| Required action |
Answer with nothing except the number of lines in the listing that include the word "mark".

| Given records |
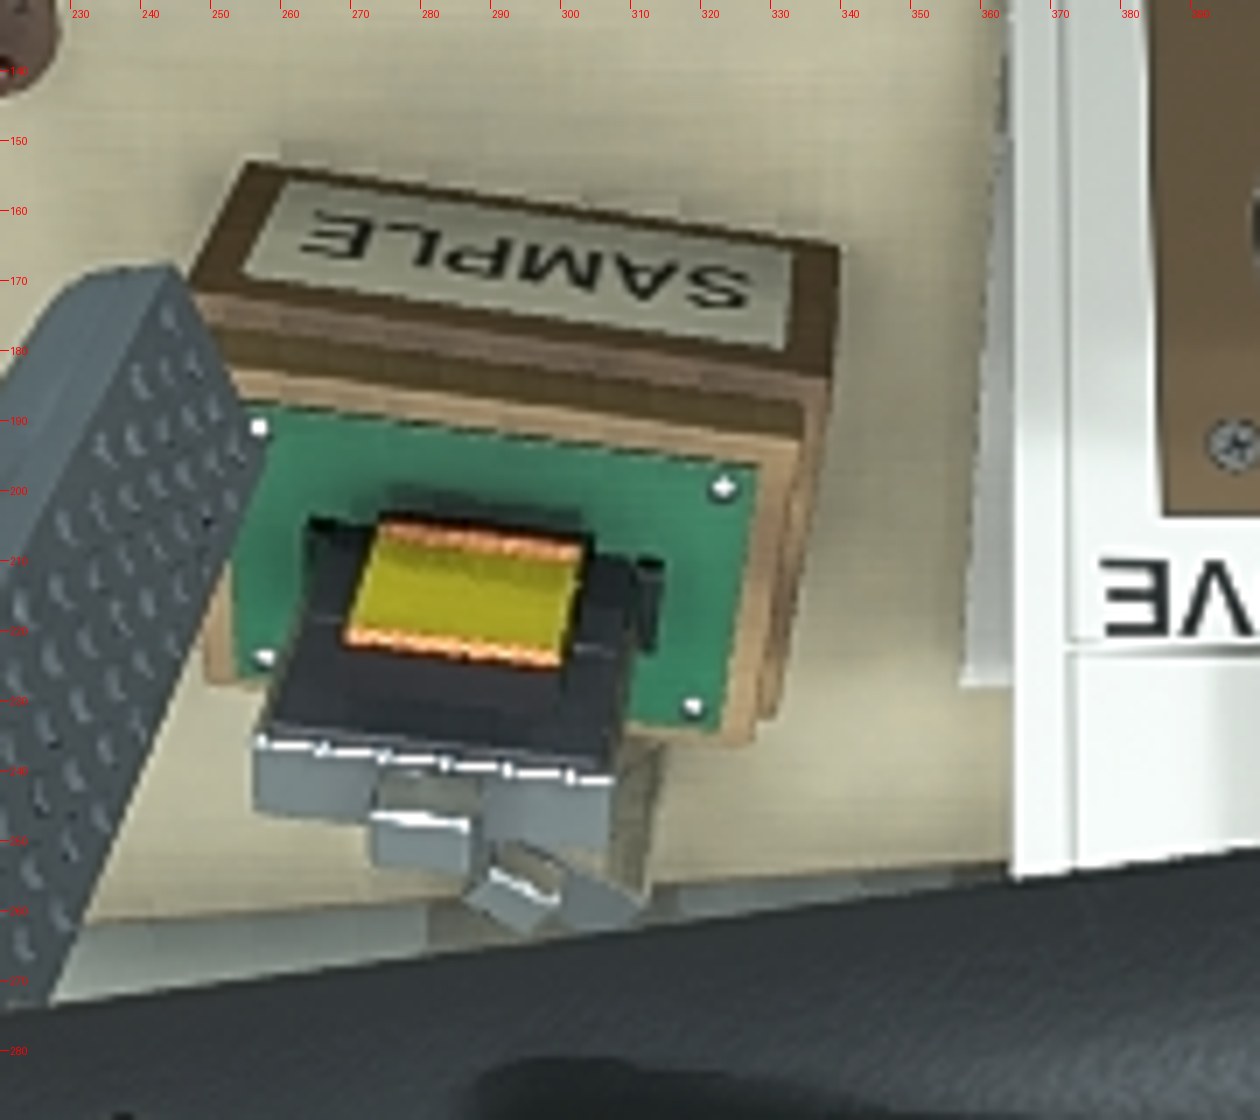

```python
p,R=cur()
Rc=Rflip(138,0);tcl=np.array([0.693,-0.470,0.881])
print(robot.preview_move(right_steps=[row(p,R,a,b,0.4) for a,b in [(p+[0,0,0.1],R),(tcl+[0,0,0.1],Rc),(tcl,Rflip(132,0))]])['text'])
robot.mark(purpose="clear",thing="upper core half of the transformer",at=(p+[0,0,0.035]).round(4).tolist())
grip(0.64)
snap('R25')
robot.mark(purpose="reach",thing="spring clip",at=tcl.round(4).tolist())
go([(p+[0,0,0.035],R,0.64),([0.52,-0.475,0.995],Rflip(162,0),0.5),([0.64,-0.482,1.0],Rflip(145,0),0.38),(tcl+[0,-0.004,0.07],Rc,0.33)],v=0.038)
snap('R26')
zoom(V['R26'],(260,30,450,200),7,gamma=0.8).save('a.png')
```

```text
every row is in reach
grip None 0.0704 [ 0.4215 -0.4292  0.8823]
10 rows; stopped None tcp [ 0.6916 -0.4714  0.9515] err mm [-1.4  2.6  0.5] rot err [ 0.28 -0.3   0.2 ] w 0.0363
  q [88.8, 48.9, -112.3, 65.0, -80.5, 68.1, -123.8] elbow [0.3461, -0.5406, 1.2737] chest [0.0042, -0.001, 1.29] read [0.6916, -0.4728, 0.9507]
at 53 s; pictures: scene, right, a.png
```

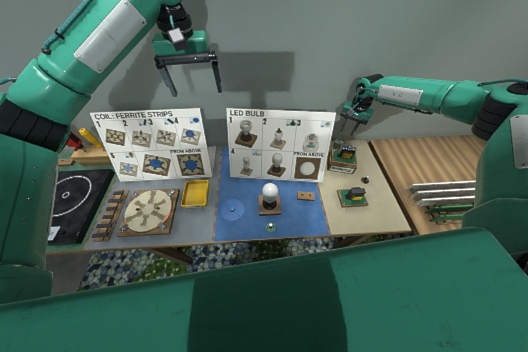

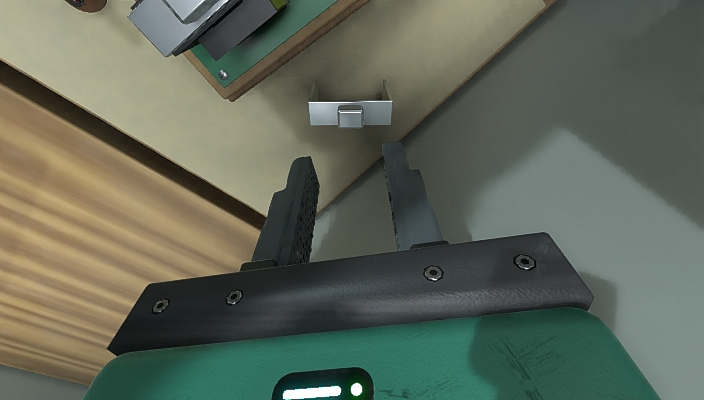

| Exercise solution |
2